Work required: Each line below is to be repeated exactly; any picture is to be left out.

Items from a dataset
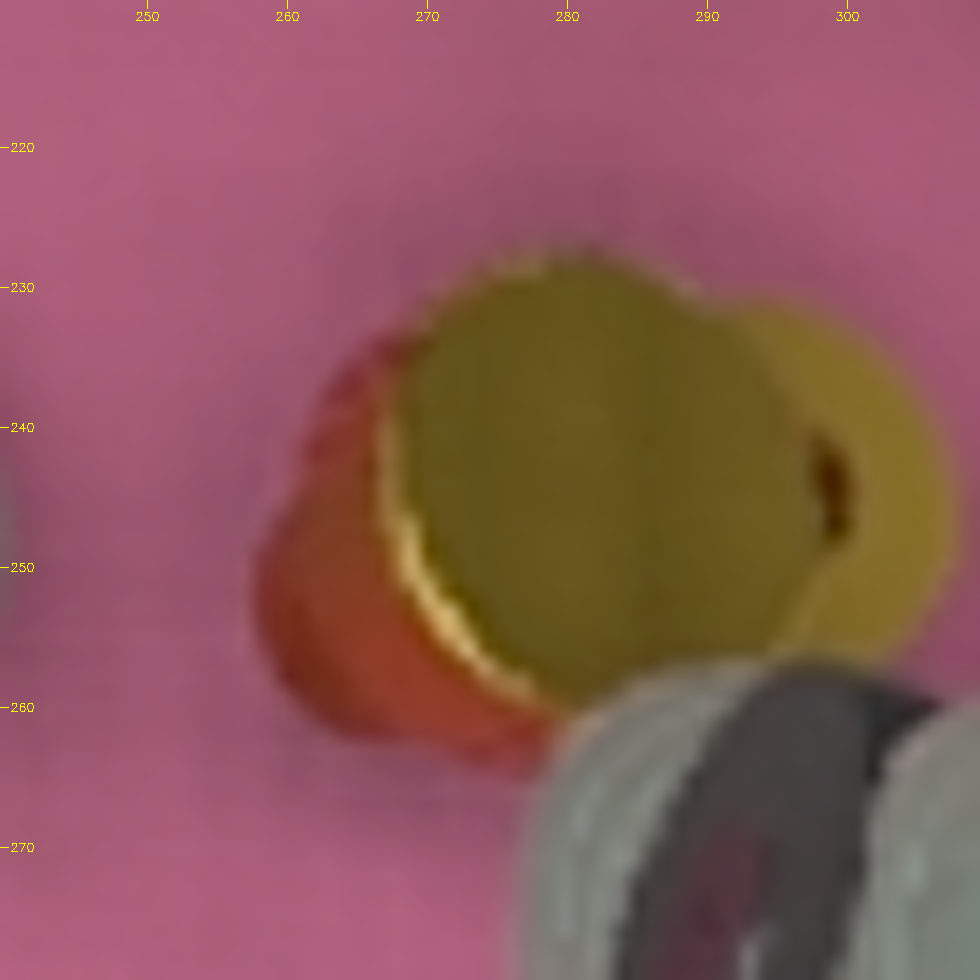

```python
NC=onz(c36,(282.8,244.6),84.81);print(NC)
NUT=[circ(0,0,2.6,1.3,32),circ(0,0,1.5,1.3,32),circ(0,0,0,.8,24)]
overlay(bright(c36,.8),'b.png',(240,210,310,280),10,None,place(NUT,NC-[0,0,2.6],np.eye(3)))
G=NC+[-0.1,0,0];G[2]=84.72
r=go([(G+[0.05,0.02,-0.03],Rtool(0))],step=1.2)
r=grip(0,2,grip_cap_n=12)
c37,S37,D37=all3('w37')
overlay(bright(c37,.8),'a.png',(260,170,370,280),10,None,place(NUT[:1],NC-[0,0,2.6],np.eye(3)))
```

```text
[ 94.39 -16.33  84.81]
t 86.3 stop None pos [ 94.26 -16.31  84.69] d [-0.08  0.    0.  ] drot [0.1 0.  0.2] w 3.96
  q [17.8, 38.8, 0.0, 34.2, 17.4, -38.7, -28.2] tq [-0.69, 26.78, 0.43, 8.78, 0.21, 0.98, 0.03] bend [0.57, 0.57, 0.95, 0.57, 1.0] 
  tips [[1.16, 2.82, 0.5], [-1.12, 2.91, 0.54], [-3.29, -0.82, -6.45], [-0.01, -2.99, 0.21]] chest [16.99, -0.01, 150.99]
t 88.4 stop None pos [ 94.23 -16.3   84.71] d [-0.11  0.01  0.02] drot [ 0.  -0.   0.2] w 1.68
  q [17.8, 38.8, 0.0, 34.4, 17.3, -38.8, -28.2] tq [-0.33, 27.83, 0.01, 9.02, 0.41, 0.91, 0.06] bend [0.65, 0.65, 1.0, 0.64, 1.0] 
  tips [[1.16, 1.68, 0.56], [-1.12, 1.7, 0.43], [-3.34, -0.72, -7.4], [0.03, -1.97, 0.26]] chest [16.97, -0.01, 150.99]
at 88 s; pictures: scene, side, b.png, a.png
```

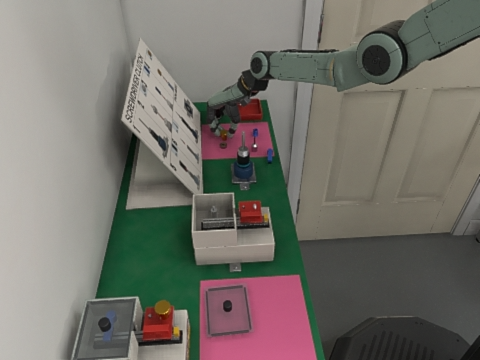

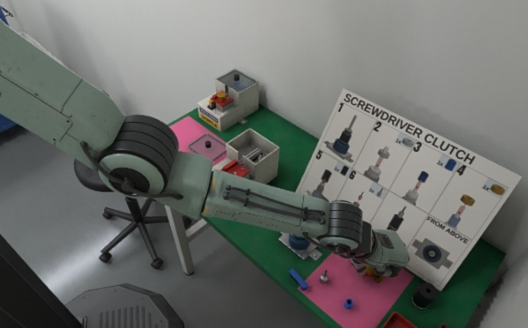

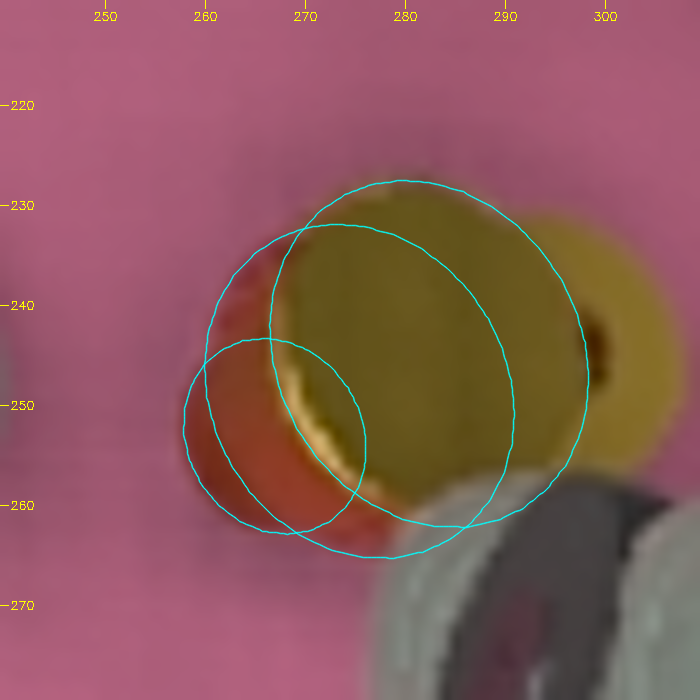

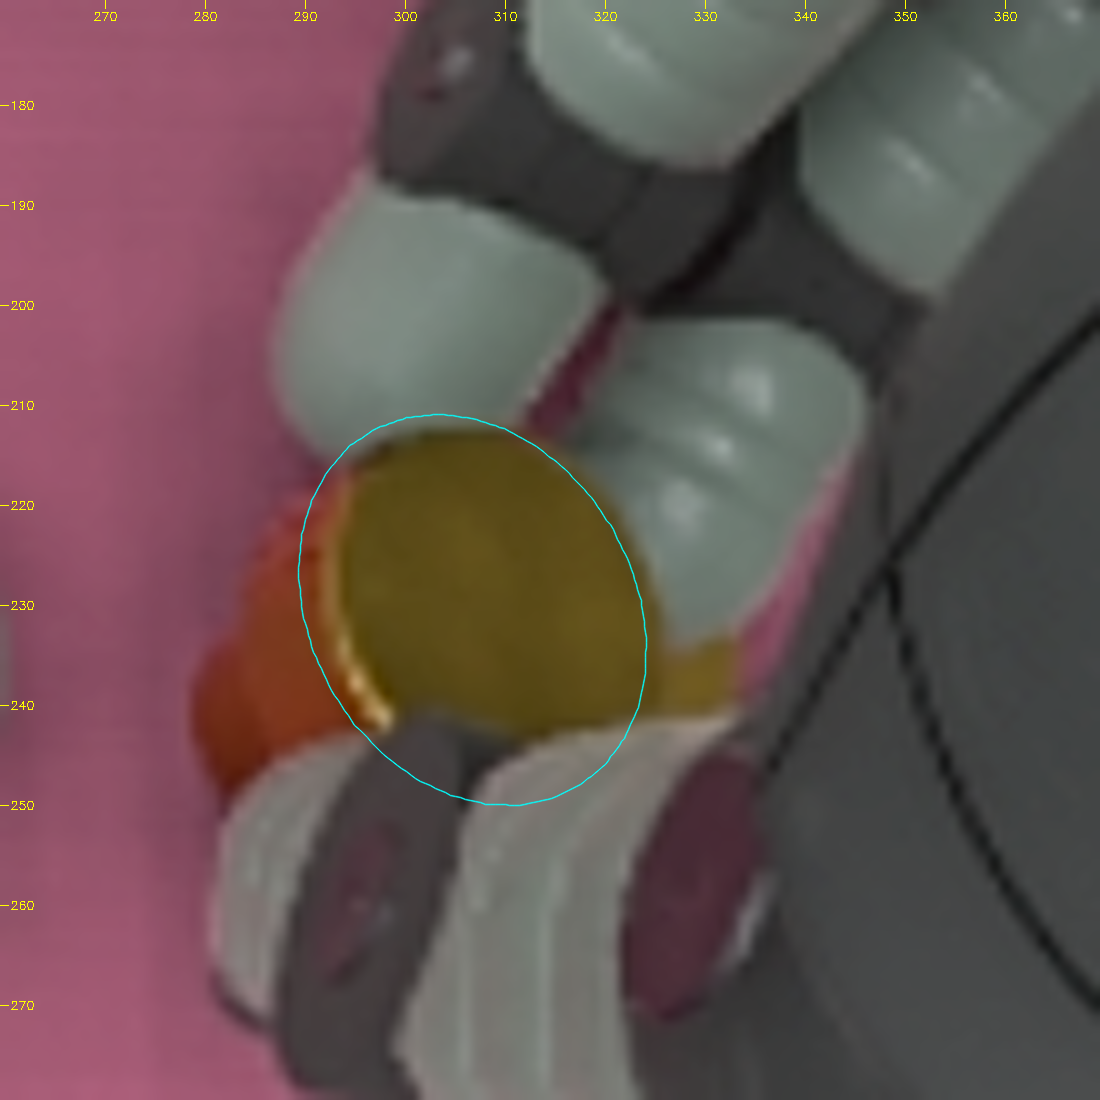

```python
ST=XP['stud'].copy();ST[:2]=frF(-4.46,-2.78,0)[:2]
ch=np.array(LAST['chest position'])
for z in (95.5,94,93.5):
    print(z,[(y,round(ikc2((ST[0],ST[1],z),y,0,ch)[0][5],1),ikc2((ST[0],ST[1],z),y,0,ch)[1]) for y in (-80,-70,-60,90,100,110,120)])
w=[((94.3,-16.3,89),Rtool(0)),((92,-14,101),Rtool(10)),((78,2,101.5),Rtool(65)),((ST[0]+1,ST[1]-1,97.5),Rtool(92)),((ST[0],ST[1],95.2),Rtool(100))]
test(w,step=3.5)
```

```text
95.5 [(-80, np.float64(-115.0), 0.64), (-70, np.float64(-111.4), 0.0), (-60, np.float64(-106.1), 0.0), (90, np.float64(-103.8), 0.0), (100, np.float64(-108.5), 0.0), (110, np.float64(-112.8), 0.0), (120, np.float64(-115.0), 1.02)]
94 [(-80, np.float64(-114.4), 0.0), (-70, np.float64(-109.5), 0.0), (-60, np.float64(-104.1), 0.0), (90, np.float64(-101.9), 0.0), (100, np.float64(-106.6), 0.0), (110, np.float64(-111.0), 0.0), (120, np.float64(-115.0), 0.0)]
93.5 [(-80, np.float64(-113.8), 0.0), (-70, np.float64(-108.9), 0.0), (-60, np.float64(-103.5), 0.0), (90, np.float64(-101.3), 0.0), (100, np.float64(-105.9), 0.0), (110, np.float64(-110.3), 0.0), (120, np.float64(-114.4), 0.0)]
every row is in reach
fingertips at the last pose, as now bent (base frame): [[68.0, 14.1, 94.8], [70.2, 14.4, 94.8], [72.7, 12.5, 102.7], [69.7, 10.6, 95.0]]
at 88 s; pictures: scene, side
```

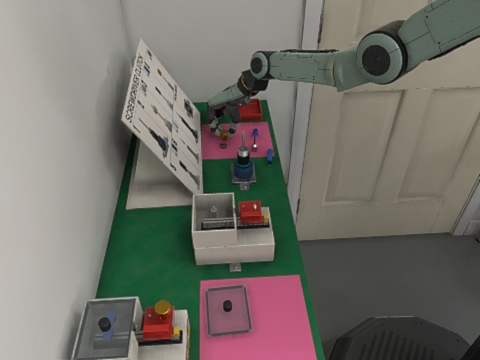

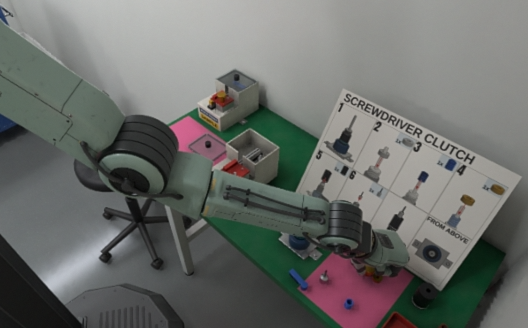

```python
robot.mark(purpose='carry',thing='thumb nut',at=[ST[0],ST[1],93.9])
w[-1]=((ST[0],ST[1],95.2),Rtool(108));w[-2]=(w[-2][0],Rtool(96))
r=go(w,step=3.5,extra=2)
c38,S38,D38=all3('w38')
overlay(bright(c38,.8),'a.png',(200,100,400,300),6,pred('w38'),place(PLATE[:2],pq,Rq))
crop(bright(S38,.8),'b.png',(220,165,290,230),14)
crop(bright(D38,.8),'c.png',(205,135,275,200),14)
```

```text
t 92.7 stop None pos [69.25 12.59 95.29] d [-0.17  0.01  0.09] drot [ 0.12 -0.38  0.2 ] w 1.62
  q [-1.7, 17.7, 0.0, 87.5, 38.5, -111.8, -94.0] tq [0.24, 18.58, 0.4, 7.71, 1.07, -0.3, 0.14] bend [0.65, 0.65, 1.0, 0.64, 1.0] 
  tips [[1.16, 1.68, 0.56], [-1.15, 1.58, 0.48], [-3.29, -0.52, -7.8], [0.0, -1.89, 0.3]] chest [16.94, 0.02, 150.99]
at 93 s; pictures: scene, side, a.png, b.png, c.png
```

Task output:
```python
NC=onz(c36,(282.8,244.6),84.81);print(NC)
NUT=[circ(0,0,2.6,1.3,32),circ(0,0,1.5,1.3,32),circ(0,0,0,.8,24)]
overlay(bright(c36,.8),'b.png',(240,210,310,280),10,None,place(NUT,NC-[0,0,2.6],np.eye(3)))
G=NC+[-0.1,0,0];G[2]=84.72
r=go([(G+[0.05,0.02,-0.03],Rtool(0))],step=1.2)
r=grip(0,2,grip_cap_n=12)
c37,S37,D37=all3('w37')
overlay(bright(c37,.8),'a.png',(260,170,370,280),10,None,place(NUT[:1],NC-[0,0,2.6],np.eye(3)))
```

```text
[ 94.39 -16.33  84.81]
t 86.3 stop None pos [ 94.26 -16.31  84.69] d [-0.08  0.    0.  ] drot [0.1 0.  0.2] w 3.96
  q [17.8, 38.8, 0.0, 34.2, 17.4, -38.7, -28.2] tq [-0.69, 26.78, 0.43, 8.78, 0.21, 0.98, 0.03] bend [0.57, 0.57, 0.95, 0.57, 1.0] 
  tips [[1.16, 2.82, 0.5], [-1.12, 2.91, 0.54], [-3.29, -0.82, -6.45], [-0.01, -2.99, 0.21]] chest [16.99, -0.01, 150.99]
t 88.4 stop None pos [ 94.23 -16.3   84.71] d [-0.11  0.01  0.02] drot [ 0.  -0.   0.2] w 1.68
  q [17.8, 38.8, 0.0, 34.4, 17.3, -38.8, -28.2] tq [-0.33, 27.83, 0.01, 9.02, 0.41, 0.91, 0.06] bend [0.65, 0.65, 1.0, 0.64, 1.0] 
  tips [[1.16, 1.68, 0.56], [-1.12, 1.7, 0.43], [-3.34, -0.72, -7.4], [0.03, -1.97, 0.26]] chest [16.97, -0.01, 150.99]
at 88 s; pictures: scene, side, b.png, a.png
```





```python
ST=XP['stud'].copy();ST[:2]=frF(-4.46,-2.78,0)[:2]
ch=np.array(LAST['chest position'])
for z in (95.5,94,93.5):
    print(z,[(y,round(ikc2((ST[0],ST[1],z),y,0,ch)[0][5],1),ikc2((ST[0],ST[1],z),y,0,ch)[1]) for y in (-80,-70,-60,90,100,110,120)])
w=[((94.3,-16.3,89),Rtool(0)),((92,-14,101),Rtool(10)),((78,2,101.5),Rtool(65)),((ST[0]+1,ST[1]-1,97.5),Rtool(92)),((ST[0],ST[1],95.2),Rtool(100))]
test(w,step=3.5)
```

```text
95.5 [(-80, np.float64(-115.0), 0.64), (-70, np.float64(-111.4), 0.0), (-60, np.float64(-106.1), 0.0), (90, np.float64(-103.8), 0.0), (100, np.float64(-108.5), 0.0), (110, np.float64(-112.8), 0.0), (120, np.float64(-115.0), 1.02)]
94 [(-80, np.float64(-114.4), 0.0), (-70, np.float64(-109.5), 0.0), (-60, np.float64(-104.1), 0.0), (90, np.float64(-101.9), 0.0), (100, np.float64(-106.6), 0.0), (110, np.float64(-111.0), 0.0), (120, np.float64(-115.0), 0.0)]
93.5 [(-80, np.float64(-113.8), 0.0), (-70, np.float64(-108.9), 0.0), (-60, np.float64(-103.5), 0.0), (90, np.float64(-101.3), 0.0), (100, np.float64(-105.9), 0.0), (110, np.float64(-110.3), 0.0), (120, np.float64(-114.4), 0.0)]
every row is in reach
fingertips at the last pose, as now bent (base frame): [[68.0, 14.1, 94.8], [70.2, 14.4, 94.8], [72.7, 12.5, 102.7], [69.7, 10.6, 95.0]]
at 88 s; pictures: scene, side
```



```python
robot.mark(purpose='carry',thing='thumb nut',at=[ST[0],ST[1],93.9])
w[-1]=((ST[0],ST[1],95.2),Rtool(108));w[-2]=(w[-2][0],Rtool(96))
r=go(w,step=3.5,extra=2)
c38,S38,D38=all3('w38')
overlay(bright(c38,.8),'a.png',(200,100,400,300),6,pred('w38'),place(PLATE[:2],pq,Rq))
crop(bright(S38,.8),'b.png',(220,165,290,230),14)
crop(bright(D38,.8),'c.png',(205,135,275,200),14)
```

```text
t 92.7 stop None pos [69.25 12.59 95.29] d [-0.17  0.01  0.09] drot [ 0.12 -0.38  0.2 ] w 1.62
  q [-1.7, 17.7, 0.0, 87.5, 38.5, -111.8, -94.0] tq [0.24, 18.58, 0.4, 7.71, 1.07, -0.3, 0.14] bend [0.65, 0.65, 1.0, 0.64, 1.0] 
  tips [[1.16, 1.68, 0.56], [-1.15, 1.58, 0.48], [-3.29, -0.52, -7.8], [0.0, -1.89, 0.3]] chest [16.94, 0.02, 150.99]
at 93 s; pictures: scene, side, a.png, b.png, c.png
```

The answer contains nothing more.